East of the Wall

Farmer's Almanac

(Forgotten Empire; 2008)

By Christopher Alexander | 11 September 2009

The driver turns his stereo up. A guitar comes on, tense, high pitched, and percolating—it sounds to him like it’s scratching its way out of the speaker. It finds no luck, and is forced to enlist a snare drum as a battering ram. A bass guitar soon flutters behind, all nervous energy, running around like an elephant that’s seen a mouse. All of these elements react to each other like chemicals, and sure enough, it explodes all at once, right as it begins to rain outside his car. He can’t distinguish between the rhythm section and the thunderclaps, but the guitar makes him involuntarily clench his shoulders. His trained ear recognizes dissonance (an open string and flat second, with tube distortion; sounds like glass breaking) but his soul is terrified, and wants to know how it got to this place where the stereo mocks the fact that his very own survival is in his hands. There’s a treacherous turn up ahead, and the music roils again, this time the bass-as-elephant rumbles with a bass drum. It would be unbearable if it weren’t also thrilling. The driver narrows his eyes, maintains his high speed, and makes his turn, and the music makes a dramatic slash—and suddenly leaps from its killing fields, beautiful, looping and unified. The driver relaxes, exhales. The problem isn’t over— the rain is still driving, the roads slippery, and the music, even with its ringing jazz chords, still acts like it is hiding something—but the ride is smoother.

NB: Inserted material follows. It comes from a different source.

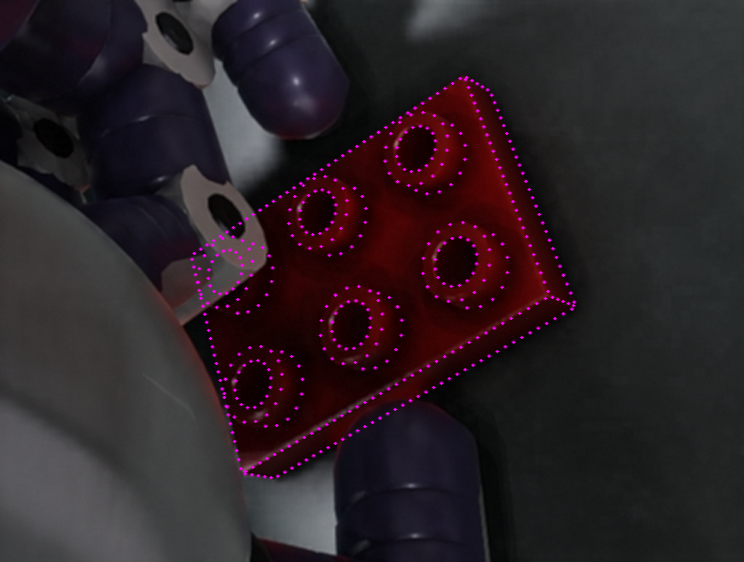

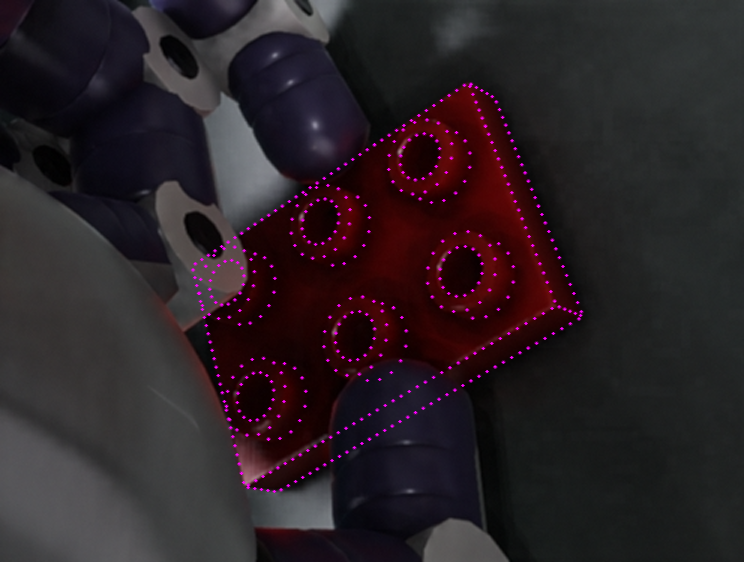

The name of this song is “I Am Crying Non-Stop Hysterically.”

“You know,” he turns to his passenger, her eyes wide and grinning, oblivious this whole time to the road and held in thrall, instead, to the overwhelming majesty of the music, “this almost reminds me a bit like…Rush.”

“You say that,” she turns hotly, annoyed at the interruption, “like it could possibly be a bad thing.”

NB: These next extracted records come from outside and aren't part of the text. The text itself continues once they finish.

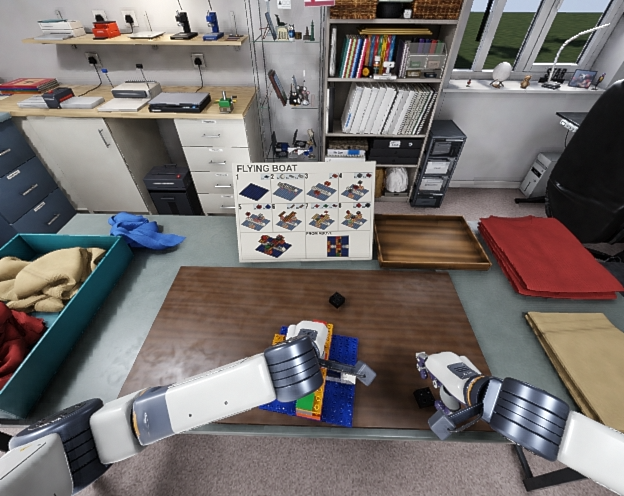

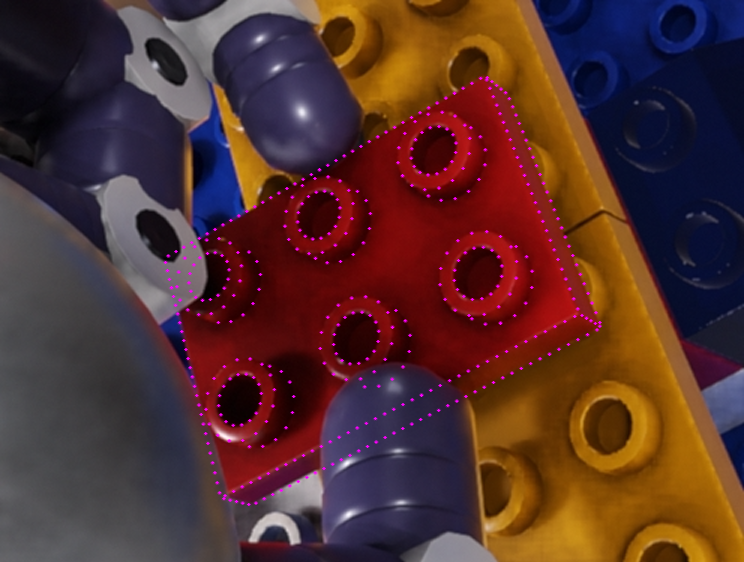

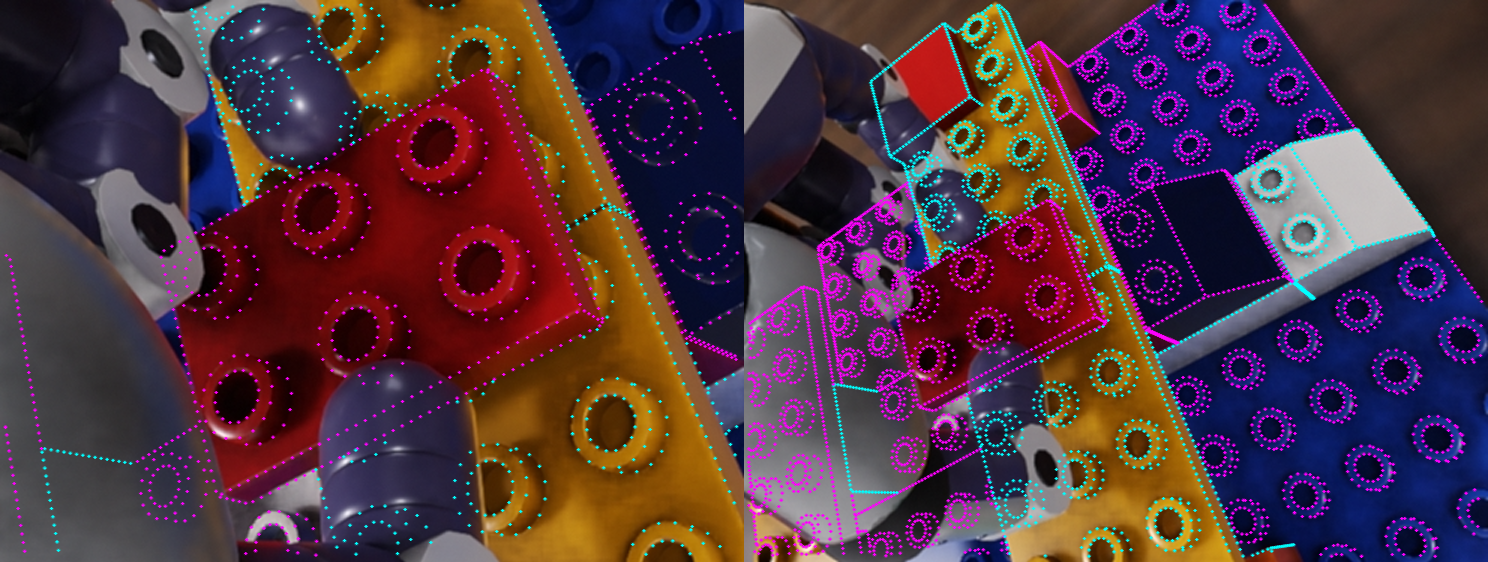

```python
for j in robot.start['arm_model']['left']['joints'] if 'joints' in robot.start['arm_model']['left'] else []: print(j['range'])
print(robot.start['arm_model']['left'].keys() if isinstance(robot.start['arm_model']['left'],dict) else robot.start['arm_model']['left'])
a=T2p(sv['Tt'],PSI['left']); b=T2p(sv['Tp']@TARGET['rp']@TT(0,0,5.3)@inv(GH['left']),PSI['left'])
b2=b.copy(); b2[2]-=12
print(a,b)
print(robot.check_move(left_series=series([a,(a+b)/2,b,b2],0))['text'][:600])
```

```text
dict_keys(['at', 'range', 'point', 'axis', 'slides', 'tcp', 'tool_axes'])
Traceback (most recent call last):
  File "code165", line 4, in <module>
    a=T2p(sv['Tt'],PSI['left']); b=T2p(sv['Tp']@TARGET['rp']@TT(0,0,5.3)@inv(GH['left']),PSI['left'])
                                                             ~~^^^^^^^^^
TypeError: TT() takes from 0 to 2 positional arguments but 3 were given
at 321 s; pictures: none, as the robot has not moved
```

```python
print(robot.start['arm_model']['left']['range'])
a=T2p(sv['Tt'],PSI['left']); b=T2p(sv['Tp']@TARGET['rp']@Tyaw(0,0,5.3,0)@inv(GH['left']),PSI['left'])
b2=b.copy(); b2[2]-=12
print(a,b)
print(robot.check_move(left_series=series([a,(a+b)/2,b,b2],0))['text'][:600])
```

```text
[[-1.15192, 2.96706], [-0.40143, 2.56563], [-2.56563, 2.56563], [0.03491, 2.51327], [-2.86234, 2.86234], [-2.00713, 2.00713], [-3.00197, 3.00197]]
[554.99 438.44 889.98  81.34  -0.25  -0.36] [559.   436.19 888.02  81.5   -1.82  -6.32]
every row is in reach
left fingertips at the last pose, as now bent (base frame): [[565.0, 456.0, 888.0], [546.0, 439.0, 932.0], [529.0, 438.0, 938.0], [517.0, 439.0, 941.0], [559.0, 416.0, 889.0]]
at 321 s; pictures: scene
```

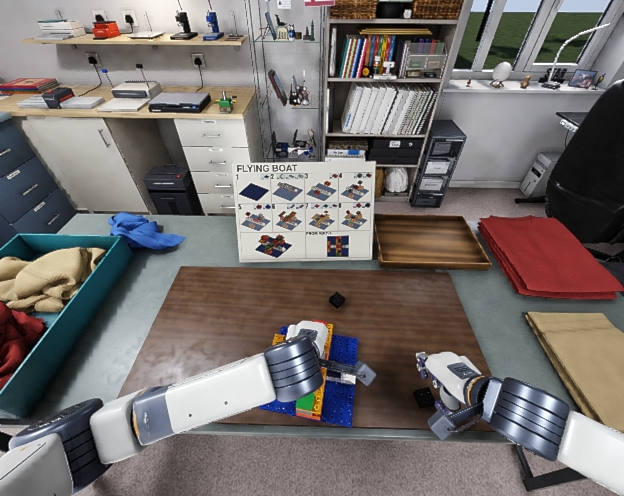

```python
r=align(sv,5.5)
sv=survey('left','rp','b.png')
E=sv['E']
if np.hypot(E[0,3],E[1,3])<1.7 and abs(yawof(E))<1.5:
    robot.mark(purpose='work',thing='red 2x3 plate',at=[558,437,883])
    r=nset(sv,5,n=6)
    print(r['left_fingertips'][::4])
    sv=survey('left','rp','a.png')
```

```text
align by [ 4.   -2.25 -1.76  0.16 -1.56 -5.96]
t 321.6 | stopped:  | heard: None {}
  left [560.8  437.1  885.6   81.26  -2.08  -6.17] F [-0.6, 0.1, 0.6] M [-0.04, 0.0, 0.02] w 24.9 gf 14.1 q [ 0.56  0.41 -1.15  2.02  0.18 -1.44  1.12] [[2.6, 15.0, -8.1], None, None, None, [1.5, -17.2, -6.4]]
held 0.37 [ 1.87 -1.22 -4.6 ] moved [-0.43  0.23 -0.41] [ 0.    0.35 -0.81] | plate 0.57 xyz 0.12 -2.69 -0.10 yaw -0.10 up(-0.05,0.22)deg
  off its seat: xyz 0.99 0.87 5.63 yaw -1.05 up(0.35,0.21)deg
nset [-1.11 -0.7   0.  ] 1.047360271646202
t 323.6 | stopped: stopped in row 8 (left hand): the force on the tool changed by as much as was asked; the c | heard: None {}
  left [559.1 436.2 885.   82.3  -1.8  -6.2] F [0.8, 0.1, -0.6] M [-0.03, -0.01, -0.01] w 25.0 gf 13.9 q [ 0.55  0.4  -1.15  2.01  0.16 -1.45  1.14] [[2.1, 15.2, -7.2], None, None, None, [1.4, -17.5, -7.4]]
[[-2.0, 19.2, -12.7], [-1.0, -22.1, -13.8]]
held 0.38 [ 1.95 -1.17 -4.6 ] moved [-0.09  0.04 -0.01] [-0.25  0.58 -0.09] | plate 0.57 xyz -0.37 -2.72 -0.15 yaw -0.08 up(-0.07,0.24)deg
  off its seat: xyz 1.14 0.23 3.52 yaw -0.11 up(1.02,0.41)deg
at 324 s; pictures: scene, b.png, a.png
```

(“Hey, where the hell are we going, anyway?” Our heads turn to see Editor-in-Chief Scott Reid sitting up in the back seat, awoken by all the commotion. “Mixed Metaphor City?”)

Indeed. This may be the deal breaker for a lot of undecided, curious listeners: East of the Wall are unapologetically, gloriously, a prog band. Crooked time signatures are favored, and switched at a whim. Chords are dissonant and jazzy, and they require several syllables to spell out. Guitars harmonize over precise rhythms and melodies. Riffs—and oh my God, the riffs!—are borne more often than not out of obscure modes rather than the pentatonic scale. The bass player has six strings and, more often than not, leads the band’s charge. A trumpet player stops by the studio to lend a hand, and probably to play Crypt. The band’s record label describes them as “technical rock.” You have been warned.

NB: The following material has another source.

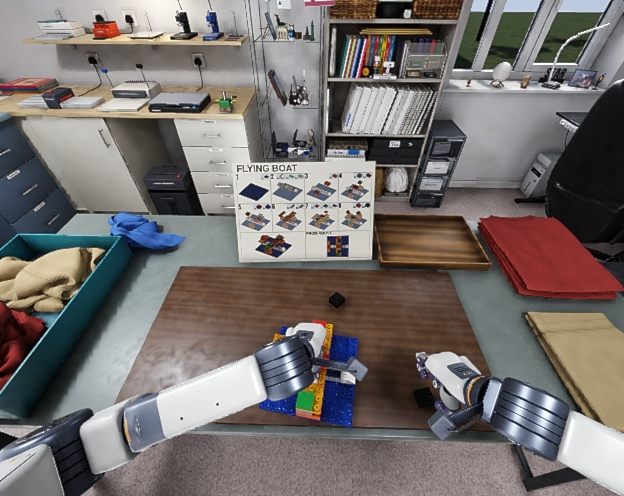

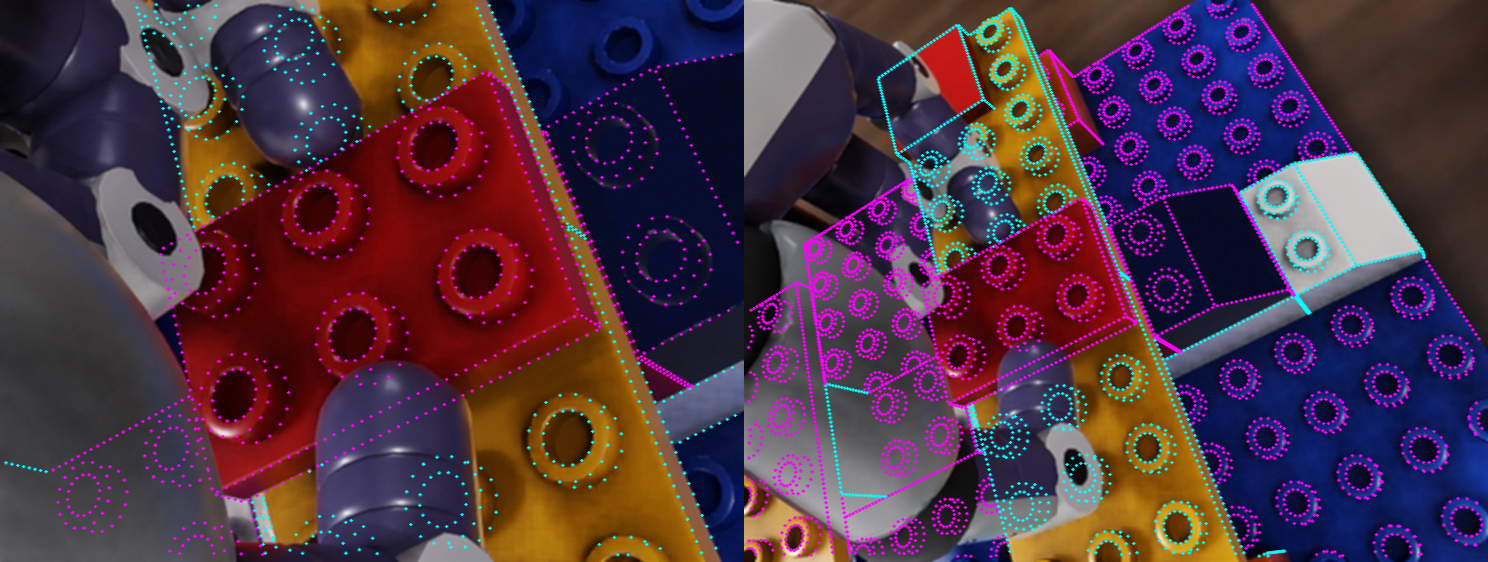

Be that as it may, I’m aware of few bands that have made a record with the Zeppelin-esque power of Forgotten Empire. Brett Bamberger slathers all six strings of his bass with Albini-like distortion, and often uses them to play straight 32nd notes. The result is that it often sounds like post-hardcore rather than post-metal: opener “Meat Pendulum” may be straight out of Ride the Lightning (1984) era Metallica , but its follow-up, “Winter Breath,” has stretches where it feels more in keeping with Fugazi circa End Hits (1998). The band’s two guitarists share post-rock’s affinity for delay and echo pedals, but are more interested in their percussive, rhythmic possibilities than atmosphere—see “Century of Excellence,” where their chiming, organ-like guitars provide an anchor for the rhythm section’s mania, building into an intense series of dramatic riffs driven, again, by Bamberger.

Like the best post-hardcore bands, East of the Wall bore easily. No song features standard A B A arrangements, nor are they divvied up into suites (save for an unfortunate, quieter segment in “Clowning Achievement” where the band overplays their prog-indebted hand—it’s the album’s sole misfire, and it’s not even an entire song). The band is often content to stay anchored to a monochordal (a word) groove, but this is neither jamming nor time-keeping; motifs emerge, ideas blossom, a thought can be observed following. When ideas are returned to (as on “Winter Breath” and “I am Crying Non-Stop Hysterically”) it is usually the song’s initial movement—the band only wishes to finish its thought. You can hear the band think “I beat you thought that idea was great, but we were just kidding,” as they add octaves, a riff that shoots like a lazer, the perfect drum fill. “This is how that idea should have sounded.”

East of the Wall are, like Chemtrail, another instrumental rock band hailing from Monmouth County, New Jersey. I’d like to think that, together, they form the Jersey’s Shore’s secret history—music that the burned out pier of Long Branch (long since destroyed) would make, if it could. Chemtrail specializes in hymnals and laments, but East of the Wall is the leavening, purifying fire—their music flies in every direction, like sparks: uncontrollably. Alive and angry in a way no Jersey bar band ever could be (well, maybe one), Farmer’s Almanac may have appeared in the driver’s stereo too late to put it on his best-of list, but it is one of the very best metal records he’s heard in the past twelve months.